Simon Busuttil replies on Shell settlement statements

This right of reply is accorded to PN leader Simon Busuttil in reference to the claims made by Saviour Balzan in the Public Accounts Committee in his regard.

“My name was dropped in his testimony in order to associate it with the fuel procurement deals which are the subject of the PAC inquiry. Nothing could be further from the truth. 
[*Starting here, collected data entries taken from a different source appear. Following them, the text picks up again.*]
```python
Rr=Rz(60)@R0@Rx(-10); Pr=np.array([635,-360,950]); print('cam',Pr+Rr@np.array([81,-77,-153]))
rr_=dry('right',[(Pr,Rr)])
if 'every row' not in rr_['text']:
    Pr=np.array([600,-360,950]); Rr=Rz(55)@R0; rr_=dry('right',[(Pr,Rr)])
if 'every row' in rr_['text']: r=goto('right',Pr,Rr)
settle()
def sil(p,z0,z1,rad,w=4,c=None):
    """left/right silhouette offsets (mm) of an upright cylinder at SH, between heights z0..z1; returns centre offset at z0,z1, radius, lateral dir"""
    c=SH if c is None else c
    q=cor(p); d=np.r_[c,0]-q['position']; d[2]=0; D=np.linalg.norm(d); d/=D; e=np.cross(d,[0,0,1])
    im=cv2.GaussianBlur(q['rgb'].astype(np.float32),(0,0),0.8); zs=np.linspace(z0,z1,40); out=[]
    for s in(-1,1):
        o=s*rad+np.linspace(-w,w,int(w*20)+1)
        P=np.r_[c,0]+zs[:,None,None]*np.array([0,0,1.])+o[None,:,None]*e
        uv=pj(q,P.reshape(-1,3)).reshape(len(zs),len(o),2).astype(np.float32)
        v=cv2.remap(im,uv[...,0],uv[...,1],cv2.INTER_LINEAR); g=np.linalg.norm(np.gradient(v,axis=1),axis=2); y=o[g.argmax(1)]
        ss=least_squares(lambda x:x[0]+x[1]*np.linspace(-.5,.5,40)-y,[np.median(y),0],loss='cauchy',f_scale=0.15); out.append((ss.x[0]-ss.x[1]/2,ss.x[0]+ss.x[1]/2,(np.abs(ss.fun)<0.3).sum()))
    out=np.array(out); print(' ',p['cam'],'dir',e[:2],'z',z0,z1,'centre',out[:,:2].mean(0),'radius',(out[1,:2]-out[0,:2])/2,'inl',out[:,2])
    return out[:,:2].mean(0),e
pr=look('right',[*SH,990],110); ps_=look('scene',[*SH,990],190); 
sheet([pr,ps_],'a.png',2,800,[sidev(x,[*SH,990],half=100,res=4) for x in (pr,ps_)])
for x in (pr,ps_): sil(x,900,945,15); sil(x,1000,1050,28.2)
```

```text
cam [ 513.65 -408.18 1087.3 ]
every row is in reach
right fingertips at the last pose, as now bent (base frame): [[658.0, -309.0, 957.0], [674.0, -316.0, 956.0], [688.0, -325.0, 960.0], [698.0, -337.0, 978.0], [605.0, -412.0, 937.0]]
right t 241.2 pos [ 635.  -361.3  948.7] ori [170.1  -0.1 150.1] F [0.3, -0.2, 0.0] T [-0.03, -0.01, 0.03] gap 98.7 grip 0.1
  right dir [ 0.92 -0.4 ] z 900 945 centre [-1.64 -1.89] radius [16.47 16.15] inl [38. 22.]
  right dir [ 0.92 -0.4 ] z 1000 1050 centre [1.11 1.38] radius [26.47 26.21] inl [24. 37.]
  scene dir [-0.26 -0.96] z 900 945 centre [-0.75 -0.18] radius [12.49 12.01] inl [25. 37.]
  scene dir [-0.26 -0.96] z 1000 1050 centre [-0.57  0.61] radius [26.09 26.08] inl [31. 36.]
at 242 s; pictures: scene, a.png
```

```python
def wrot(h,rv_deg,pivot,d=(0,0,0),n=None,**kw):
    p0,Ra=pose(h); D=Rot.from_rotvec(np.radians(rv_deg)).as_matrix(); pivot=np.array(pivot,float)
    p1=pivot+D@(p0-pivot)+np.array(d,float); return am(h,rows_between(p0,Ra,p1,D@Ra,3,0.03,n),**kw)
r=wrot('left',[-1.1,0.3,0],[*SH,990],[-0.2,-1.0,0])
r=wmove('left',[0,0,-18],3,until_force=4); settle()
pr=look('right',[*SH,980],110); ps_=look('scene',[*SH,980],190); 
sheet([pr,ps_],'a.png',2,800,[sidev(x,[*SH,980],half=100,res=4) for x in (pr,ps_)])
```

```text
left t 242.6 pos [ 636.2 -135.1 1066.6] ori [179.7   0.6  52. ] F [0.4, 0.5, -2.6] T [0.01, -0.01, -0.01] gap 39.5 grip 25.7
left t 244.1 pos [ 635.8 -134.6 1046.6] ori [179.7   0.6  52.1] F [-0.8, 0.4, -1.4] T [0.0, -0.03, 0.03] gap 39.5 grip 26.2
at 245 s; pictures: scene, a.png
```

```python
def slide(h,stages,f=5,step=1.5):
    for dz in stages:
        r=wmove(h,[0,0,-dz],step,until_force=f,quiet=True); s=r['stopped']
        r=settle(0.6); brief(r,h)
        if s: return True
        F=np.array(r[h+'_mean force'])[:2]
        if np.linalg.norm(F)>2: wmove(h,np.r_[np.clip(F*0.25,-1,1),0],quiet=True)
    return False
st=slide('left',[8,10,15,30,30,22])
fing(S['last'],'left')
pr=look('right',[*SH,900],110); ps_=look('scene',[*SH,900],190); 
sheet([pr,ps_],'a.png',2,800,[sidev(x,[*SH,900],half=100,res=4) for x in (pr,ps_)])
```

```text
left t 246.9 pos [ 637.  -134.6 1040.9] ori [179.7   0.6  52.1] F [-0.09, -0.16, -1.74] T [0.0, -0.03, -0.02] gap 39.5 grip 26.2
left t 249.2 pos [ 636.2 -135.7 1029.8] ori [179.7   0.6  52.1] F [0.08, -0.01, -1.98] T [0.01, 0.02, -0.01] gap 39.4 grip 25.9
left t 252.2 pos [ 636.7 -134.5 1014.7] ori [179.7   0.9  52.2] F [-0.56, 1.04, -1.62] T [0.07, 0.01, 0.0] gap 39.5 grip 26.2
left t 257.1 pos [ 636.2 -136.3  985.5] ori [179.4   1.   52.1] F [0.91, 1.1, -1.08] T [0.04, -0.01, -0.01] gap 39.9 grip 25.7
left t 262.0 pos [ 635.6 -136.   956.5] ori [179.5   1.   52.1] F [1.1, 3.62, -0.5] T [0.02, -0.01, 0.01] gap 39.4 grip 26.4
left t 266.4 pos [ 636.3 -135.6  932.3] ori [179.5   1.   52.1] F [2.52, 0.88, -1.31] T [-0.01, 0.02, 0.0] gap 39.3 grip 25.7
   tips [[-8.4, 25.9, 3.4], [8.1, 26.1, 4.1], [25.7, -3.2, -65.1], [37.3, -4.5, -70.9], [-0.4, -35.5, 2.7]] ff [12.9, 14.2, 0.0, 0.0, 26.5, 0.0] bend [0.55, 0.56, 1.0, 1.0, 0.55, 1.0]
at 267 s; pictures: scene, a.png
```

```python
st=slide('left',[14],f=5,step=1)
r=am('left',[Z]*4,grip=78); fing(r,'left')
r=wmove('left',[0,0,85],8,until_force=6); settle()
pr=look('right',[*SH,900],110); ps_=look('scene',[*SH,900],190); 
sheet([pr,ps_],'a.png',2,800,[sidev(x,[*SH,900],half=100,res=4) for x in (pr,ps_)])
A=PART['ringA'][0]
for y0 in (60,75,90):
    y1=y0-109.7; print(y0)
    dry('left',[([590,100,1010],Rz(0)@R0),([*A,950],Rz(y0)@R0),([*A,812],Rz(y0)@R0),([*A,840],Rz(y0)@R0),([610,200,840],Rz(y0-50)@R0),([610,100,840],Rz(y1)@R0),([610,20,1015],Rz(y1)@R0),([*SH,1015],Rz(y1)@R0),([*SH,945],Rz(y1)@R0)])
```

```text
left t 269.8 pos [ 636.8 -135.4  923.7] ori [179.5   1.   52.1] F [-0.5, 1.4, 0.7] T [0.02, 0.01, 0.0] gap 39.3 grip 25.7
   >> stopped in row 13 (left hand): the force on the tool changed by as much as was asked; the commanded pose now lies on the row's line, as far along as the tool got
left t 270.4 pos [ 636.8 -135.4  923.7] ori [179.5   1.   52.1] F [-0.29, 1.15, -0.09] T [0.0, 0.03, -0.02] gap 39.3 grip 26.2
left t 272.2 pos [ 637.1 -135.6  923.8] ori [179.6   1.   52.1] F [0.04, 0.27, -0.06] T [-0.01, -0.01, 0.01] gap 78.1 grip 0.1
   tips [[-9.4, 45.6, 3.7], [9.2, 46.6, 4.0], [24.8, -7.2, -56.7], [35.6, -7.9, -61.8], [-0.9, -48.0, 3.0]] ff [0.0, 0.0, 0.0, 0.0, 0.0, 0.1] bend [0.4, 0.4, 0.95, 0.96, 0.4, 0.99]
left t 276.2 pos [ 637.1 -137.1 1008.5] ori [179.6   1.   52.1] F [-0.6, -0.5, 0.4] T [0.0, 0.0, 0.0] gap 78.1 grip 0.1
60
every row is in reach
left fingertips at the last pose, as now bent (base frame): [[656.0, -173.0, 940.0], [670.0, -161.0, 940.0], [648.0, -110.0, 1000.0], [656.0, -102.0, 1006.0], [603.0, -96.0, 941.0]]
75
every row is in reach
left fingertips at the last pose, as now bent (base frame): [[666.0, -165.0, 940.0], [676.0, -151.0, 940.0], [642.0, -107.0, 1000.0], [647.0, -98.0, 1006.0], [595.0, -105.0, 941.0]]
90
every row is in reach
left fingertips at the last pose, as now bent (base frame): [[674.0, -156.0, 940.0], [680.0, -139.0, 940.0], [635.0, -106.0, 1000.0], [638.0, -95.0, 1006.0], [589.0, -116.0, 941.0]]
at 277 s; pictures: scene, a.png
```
"The facts are the following: 

  1. The fact that I was legal counsel for Shell’s agents in Malta from 2004 until I won their claim in 2011 was always in the public domain. Throughout these years I publicly represented my clients in a seven-year-long legal battle during which recourse was made to the MRA, the MRA Appeals Board, the Court of Appeal, the European Commission and the Office of Fair Competition, where my legal arguments were upheld. It is because these legal arguments were won that a claim for damages arose.
  2. I did not represent the clients in the legal proceedings for damages that followed in court, still less was I involved in the out-of-court settlement. This too can be established from the legal acts.
  3. The case was heading to the European Court of Justice because of the absence of competition in the aviation-fuel sector in Malta, where it not for the case that I pursued.
  4. The Shell case concerned access to the aviation fuel market at the airport and was not connected in any manner whatsoever with the fuel procurement that is the subject of the PAC inquiry. The impression banded about that the two are connected is therefore completely false and pure spin intended to link my name with something in which I was never, even remotely, involved."

Saviour Balzan replies

In the PAC I made reference to the fact that just weeks before MaltaToday broke the Enemalta oil scandal, the Nationalist Cabinet of ministers in 2013 was very much aware of problems with fuel procurement and access to the fuel market.

The reason for this was a decision to award a tax-free €5 million settlement to the Maltese representatives of the Shell group in Malta, after the Malta Resources Authority concluded that the group had been barred from accessing the aviation fuel market in Malta.

The European Commission had decided to refer Malta to the European Court of Justice (ECJ) for allegedly breaching EU rules about fuel ground handling services at Malta International Airport. Aviation fuel was supplied by Enemalta which also owns storage facilities. Following the libearlisation of the market, Shell had also tried to start distributing fuel but it claimed that Enemalta was preventing it through uncompetitive measures to carry on with its business.

I told the PAC that the administration knew that something was amiss in fuel procurement, so MaltaToday’s story should not have been met with much amazement. The Cabinet accepted the MRA’s reasoning that Shell did not get a fair deal. Certainly there was a feeling in the government that something was wrong. Not to forget that although parliament had been dissolved on 7 January 2013, the Cabinet had decided to go ahead with a tax free payout of €5 million on 15 January. The payout underlined the serious problems with fuel procurement at Enemalta.